Discussions around the 2026 finance bill have once again highlighted the structural difficulties of the Tunisian automobile sector, particularly in terms of taxation.
Industrialists from the automotive sector were heard on November 14, 2025 during a joint meeting of the Finance and Budget Committees of the Assembly of People’s Representatives and the National Council of Regions, devoted to the examination of the 2026 finance bill. They denounced taxation deemed too heavy and unfavorable to the development of automobile assembly in Tunisia.
The November 14 session was part of an expanded cycle of hearings, during which deputies also heard representatives of the National Chamber of Chartered Accountants, the Tunisian Institute of Chartered Accountants, the National Federation of Private Radios, SOS Children’s Villages and the Tunisian Federation of Insurance Companies.

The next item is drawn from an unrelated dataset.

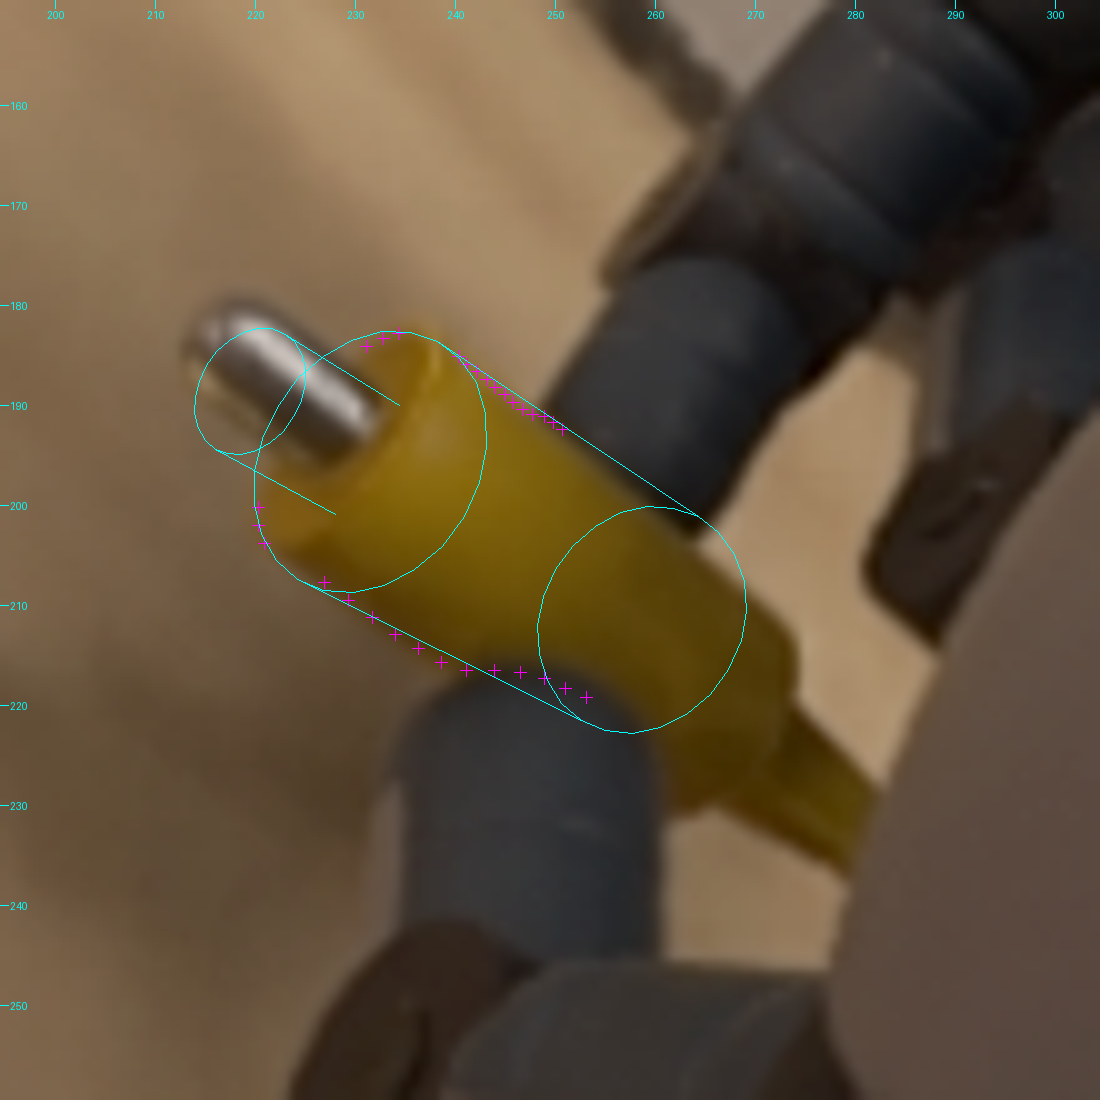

Taxation that penalizes local assembly
Manufacturers have indicated that locally assembled cars remain subject to several levels of taxation:
- customs duties on imported components,
- consumer rights,
- VAT.
Conversely, vehicles imported “ready for use” by dealers are not subject to customs duties, the consumption duty being calculated only on the price of arrival at the port.

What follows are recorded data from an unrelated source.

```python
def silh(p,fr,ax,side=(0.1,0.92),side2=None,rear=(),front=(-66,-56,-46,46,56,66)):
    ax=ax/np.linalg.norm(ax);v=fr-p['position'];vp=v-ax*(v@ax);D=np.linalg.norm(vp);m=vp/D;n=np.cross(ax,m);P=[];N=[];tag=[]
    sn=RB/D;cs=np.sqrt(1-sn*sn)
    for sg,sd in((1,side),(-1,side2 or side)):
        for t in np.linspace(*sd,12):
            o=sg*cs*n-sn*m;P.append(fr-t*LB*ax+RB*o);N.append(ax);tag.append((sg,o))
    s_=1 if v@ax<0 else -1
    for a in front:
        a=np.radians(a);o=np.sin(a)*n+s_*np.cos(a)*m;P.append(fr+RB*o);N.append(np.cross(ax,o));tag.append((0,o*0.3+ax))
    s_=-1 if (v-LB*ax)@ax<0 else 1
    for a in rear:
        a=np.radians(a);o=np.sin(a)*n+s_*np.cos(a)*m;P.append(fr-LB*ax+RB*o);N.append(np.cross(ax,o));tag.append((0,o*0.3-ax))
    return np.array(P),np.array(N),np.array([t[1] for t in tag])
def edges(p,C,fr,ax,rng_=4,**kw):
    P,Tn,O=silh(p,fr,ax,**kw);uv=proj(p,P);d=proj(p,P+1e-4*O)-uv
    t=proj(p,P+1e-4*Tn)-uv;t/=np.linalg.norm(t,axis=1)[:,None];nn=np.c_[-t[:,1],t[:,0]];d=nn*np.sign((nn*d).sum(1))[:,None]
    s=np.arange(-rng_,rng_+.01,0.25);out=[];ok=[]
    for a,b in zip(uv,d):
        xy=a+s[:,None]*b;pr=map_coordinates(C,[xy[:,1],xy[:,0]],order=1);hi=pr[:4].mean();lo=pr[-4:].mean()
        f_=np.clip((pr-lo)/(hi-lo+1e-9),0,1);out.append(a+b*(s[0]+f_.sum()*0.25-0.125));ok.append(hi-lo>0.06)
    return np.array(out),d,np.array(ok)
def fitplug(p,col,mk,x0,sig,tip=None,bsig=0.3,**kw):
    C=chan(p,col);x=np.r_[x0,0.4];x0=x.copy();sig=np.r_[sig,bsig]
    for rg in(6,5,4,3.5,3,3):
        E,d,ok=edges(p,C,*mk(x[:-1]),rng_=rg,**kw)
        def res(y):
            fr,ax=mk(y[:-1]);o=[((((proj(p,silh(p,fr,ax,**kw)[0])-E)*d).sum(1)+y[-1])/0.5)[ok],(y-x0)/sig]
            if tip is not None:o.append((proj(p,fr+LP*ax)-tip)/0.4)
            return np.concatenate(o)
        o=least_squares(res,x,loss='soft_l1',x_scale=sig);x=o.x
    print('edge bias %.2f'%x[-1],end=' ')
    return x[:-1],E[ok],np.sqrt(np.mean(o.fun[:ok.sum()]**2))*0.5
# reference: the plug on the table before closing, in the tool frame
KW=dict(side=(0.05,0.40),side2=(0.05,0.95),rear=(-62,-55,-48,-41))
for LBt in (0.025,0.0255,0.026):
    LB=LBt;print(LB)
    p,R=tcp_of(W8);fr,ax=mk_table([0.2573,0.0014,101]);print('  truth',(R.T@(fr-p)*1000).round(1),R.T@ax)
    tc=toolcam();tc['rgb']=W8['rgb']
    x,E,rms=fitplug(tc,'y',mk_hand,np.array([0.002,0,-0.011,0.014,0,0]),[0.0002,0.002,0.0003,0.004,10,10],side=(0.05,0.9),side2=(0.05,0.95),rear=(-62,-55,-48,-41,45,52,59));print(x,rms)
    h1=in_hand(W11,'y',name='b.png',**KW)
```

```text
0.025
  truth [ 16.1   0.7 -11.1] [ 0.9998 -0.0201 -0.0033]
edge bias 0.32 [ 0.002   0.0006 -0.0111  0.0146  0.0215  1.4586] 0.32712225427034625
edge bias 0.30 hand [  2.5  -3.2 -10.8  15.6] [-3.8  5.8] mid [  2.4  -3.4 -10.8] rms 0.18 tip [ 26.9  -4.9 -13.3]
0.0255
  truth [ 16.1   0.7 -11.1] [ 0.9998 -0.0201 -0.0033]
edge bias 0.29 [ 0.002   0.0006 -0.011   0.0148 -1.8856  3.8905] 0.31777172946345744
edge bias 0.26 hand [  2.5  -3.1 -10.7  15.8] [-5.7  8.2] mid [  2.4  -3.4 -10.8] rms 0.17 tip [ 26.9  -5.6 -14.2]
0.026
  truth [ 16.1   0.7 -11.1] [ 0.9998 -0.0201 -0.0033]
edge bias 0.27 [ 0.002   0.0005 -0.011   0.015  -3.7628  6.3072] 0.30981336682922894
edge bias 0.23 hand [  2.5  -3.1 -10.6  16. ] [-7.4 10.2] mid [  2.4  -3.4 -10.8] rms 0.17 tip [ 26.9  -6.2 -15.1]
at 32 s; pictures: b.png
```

This difference in tax treatment, they believe, clearly disadvantages local production and limits the prospects for developing a national sector.
The professionals proposed:
- customs exemption for components intended for assembly,
- the reduction of VAT to 7%,
- a policy encouraging an increase in the Tunisian integration rate.
For their part, the deputies considered that strengthening the country’s industrial autonomy requires increased support for local production. They questioned manufacturers about their production capacity, the integration rate of components, the volume of investments and the sector’s development prospects. The parliamentarians also called for a national strategy allowing, in the long term, the emergence of a real Tunisian automobile sector.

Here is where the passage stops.